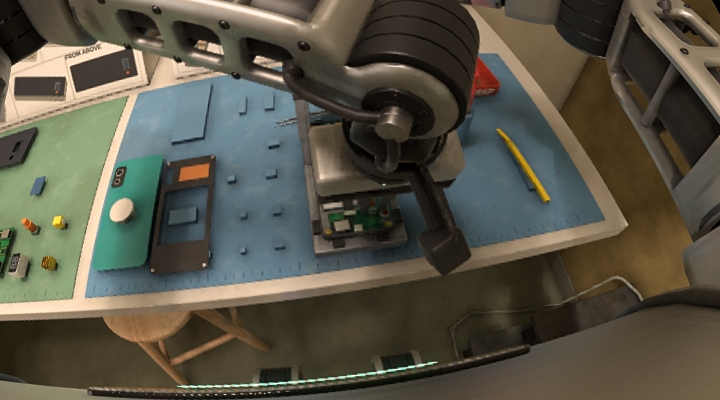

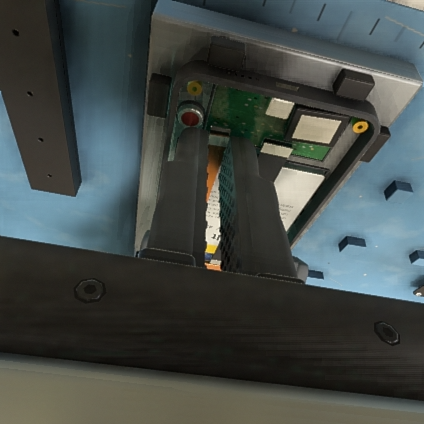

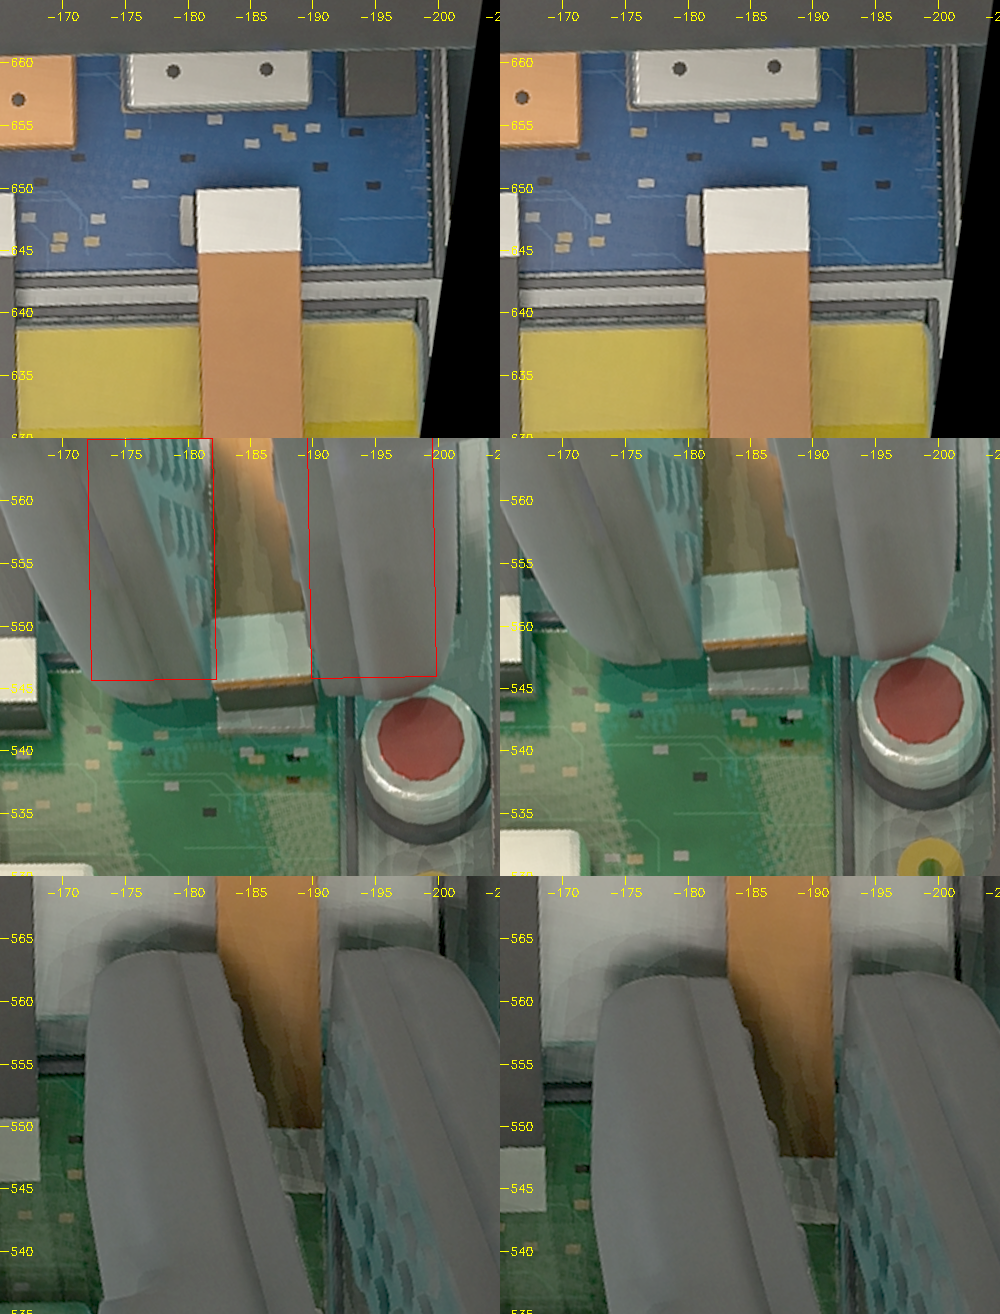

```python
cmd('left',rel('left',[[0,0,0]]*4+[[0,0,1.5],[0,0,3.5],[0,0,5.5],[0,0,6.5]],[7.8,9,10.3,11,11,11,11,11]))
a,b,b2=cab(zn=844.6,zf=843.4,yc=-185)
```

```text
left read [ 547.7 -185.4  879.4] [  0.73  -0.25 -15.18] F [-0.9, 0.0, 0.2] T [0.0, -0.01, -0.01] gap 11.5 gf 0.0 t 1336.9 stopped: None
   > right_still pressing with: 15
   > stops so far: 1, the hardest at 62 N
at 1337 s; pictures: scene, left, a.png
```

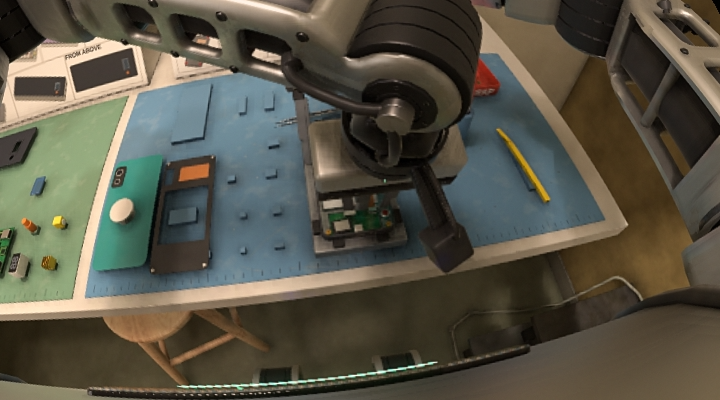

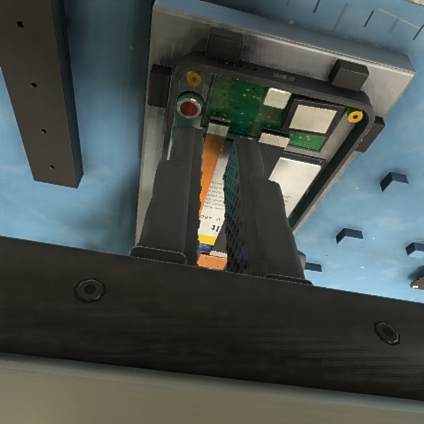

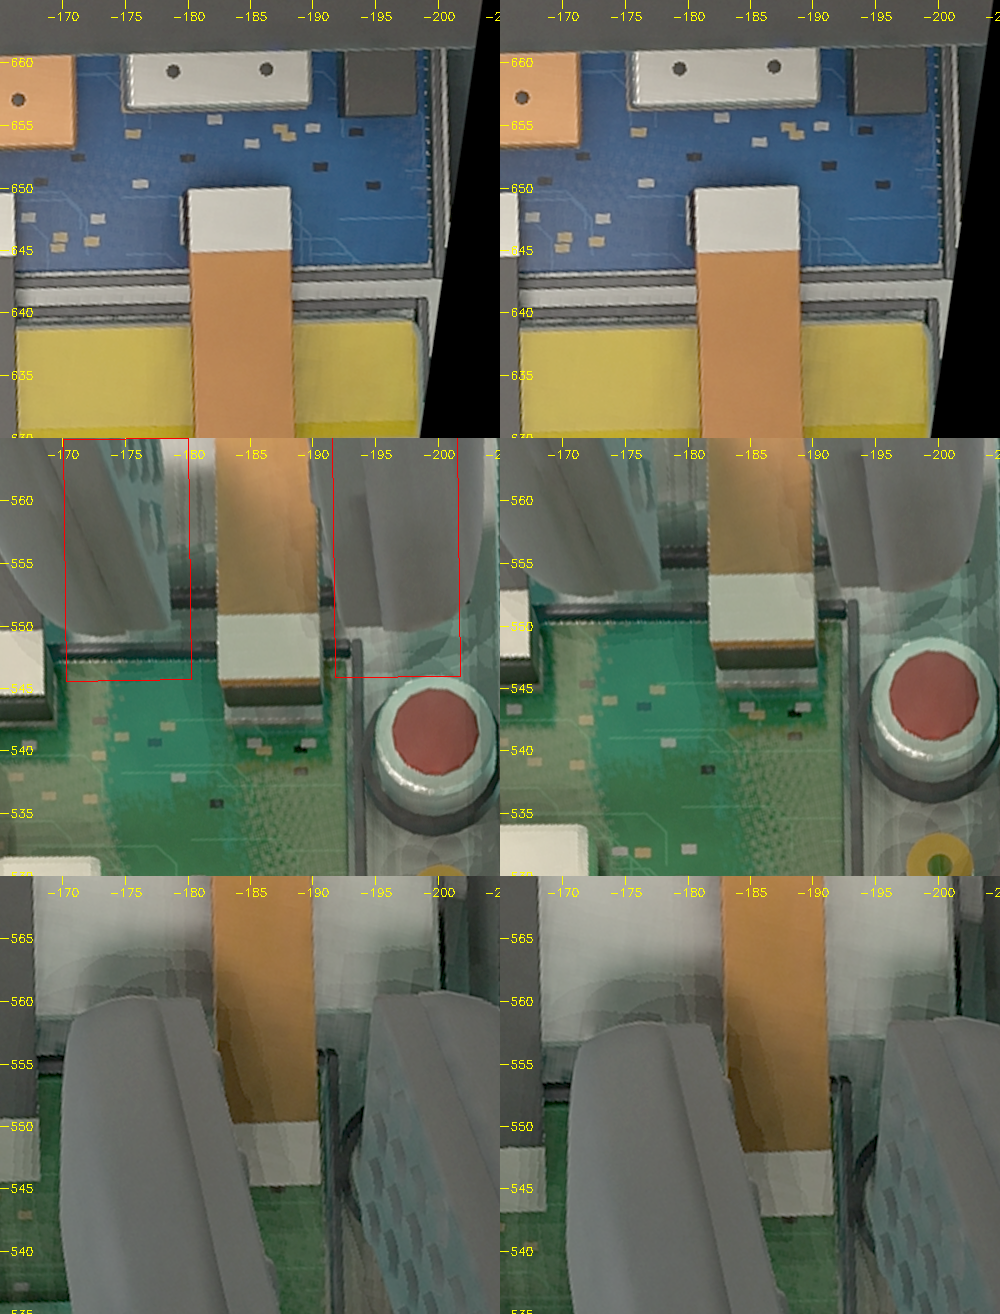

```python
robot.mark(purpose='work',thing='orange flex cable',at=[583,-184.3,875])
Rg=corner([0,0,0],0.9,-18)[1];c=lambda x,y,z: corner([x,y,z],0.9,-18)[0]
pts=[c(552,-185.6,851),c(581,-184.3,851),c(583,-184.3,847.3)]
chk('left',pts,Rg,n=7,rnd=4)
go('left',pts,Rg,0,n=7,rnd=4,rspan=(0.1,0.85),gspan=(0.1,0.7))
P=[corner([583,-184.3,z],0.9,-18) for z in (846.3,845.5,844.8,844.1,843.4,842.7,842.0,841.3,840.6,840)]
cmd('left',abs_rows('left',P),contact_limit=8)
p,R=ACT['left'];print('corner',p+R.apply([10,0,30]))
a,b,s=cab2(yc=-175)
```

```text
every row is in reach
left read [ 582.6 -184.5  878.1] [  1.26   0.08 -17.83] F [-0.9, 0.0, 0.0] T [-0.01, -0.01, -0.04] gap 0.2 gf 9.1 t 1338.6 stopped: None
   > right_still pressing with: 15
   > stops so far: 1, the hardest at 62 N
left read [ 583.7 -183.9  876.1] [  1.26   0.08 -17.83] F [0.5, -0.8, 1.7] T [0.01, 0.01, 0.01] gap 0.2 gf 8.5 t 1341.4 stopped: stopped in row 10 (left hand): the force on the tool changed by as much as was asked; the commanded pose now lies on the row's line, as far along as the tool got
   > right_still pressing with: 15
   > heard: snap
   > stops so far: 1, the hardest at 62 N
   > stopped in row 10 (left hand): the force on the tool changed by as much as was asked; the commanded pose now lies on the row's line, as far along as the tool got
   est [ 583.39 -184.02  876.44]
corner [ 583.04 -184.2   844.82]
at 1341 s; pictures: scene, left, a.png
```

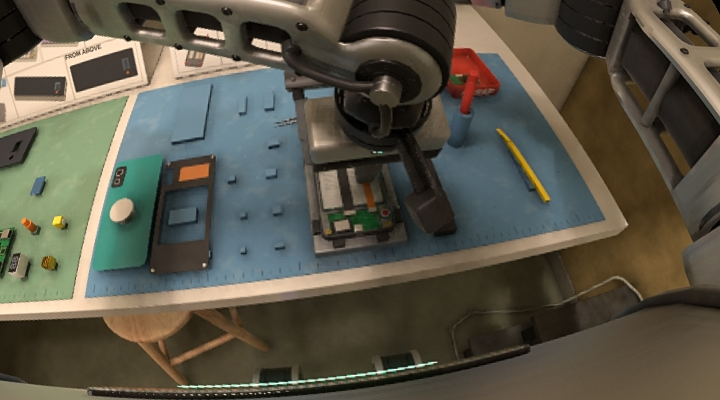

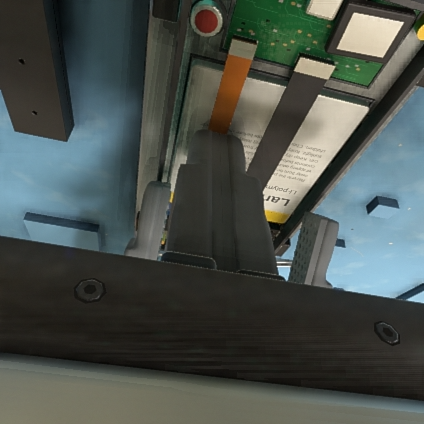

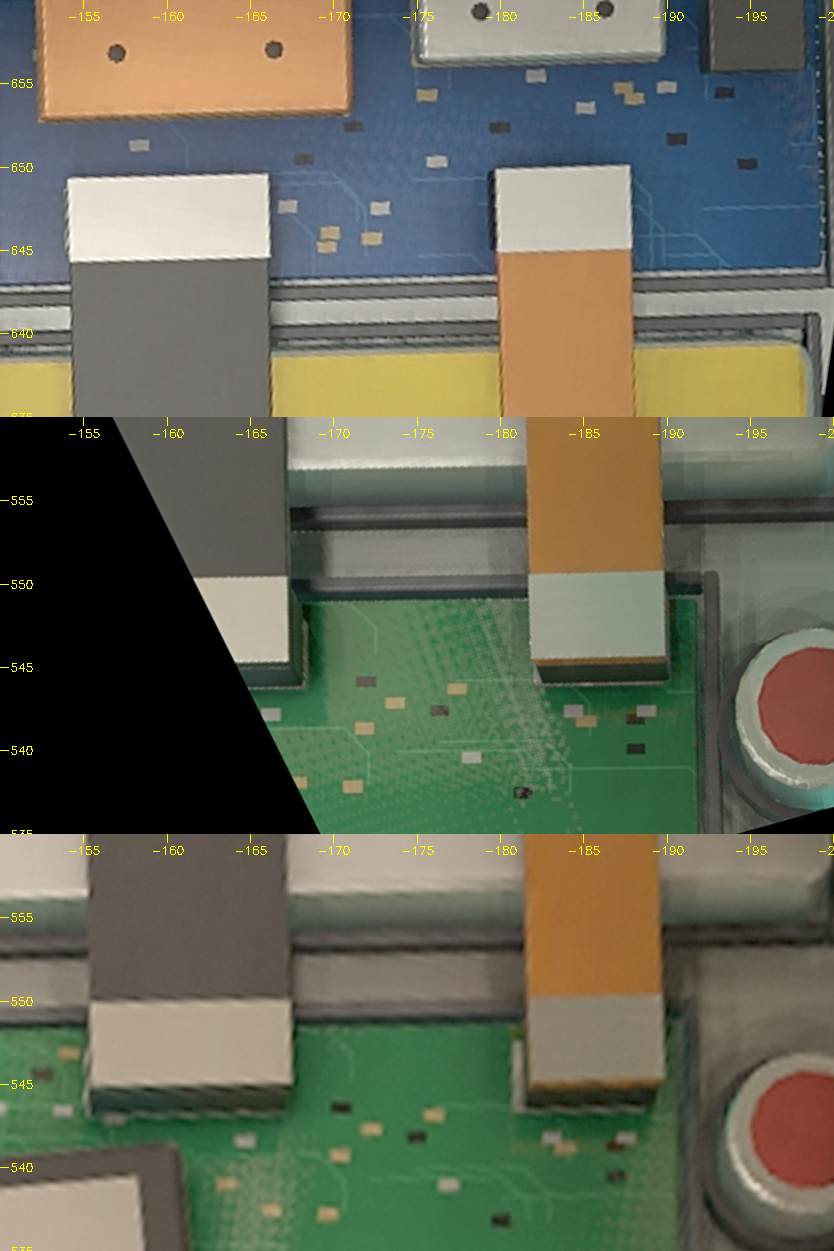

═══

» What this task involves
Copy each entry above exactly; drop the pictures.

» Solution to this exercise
```python
cmd('left',rel('left',[[0,0,0]]*4+[[0,0,1.5],[0,0,3.5],[0,0,5.5],[0,0,6.5]],[7.8,9,10.3,11,11,11,11,11]))
a,b,b2=cab(zn=844.6,zf=843.4,yc=-185)
```

```text
left read [ 547.7 -185.4  879.4] [  0.73  -0.25 -15.18] F [-0.9, 0.0, 0.2] T [0.0, -0.01, -0.01] gap 11.5 gf 0.0 t 1336.9 stopped: None
   > right_still pressing with: 15
   > stops so far: 1, the hardest at 62 N
at 1337 s; pictures: scene, left, a.png
```




```python
robot.mark(purpose='work',thing='orange flex cable',at=[583,-184.3,875])
Rg=corner([0,0,0],0.9,-18)[1];c=lambda x,y,z: corner([x,y,z],0.9,-18)[0]
pts=[c(552,-185.6,851),c(581,-184.3,851),c(583,-184.3,847.3)]
chk('left',pts,Rg,n=7,rnd=4)
go('left',pts,Rg,0,n=7,rnd=4,rspan=(0.1,0.85),gspan=(0.1,0.7))
P=[corner([583,-184.3,z],0.9,-18) for z in (846.3,845.5,844.8,844.1,843.4,842.7,842.0,841.3,840.6,840)]
cmd('left',abs_rows('left',P),contact_limit=8)
p,R=ACT['left'];print('corner',p+R.apply([10,0,30]))
a,b,s=cab2(yc=-175)
```

```text
every row is in reach
left read [ 582.6 -184.5  878.1] [  1.26   0.08 -17.83] F [-0.9, 0.0, 0.0] T [-0.01, -0.01, -0.04] gap 0.2 gf 9.1 t 1338.6 stopped: None
   > right_still pressing with: 15
   > stops so far: 1, the hardest at 62 N
left read [ 583.7 -183.9  876.1] [  1.26   0.08 -17.83] F [0.5, -0.8, 1.7] T [0.01, 0.01, 0.01] gap 0.2 gf 8.5 t 1341.4 stopped: stopped in row 10 (left hand): the force on the tool changed by as much as was asked; the commanded pose now lies on the row's line, as far along as the tool got
   > right_still pressing with: 15
   > heard: snap
   > stops so far: 1, the hardest at 62 N
   > stopped in row 10 (left hand): the force on the tool changed by as much as was asked; the commanded pose now lies on the row's line, as far along as the tool got
   est [ 583.39 -184.02  876.44]
corner [ 583.04 -184.2   844.82]
at 1341 s; pictures: scene, left, a.png
```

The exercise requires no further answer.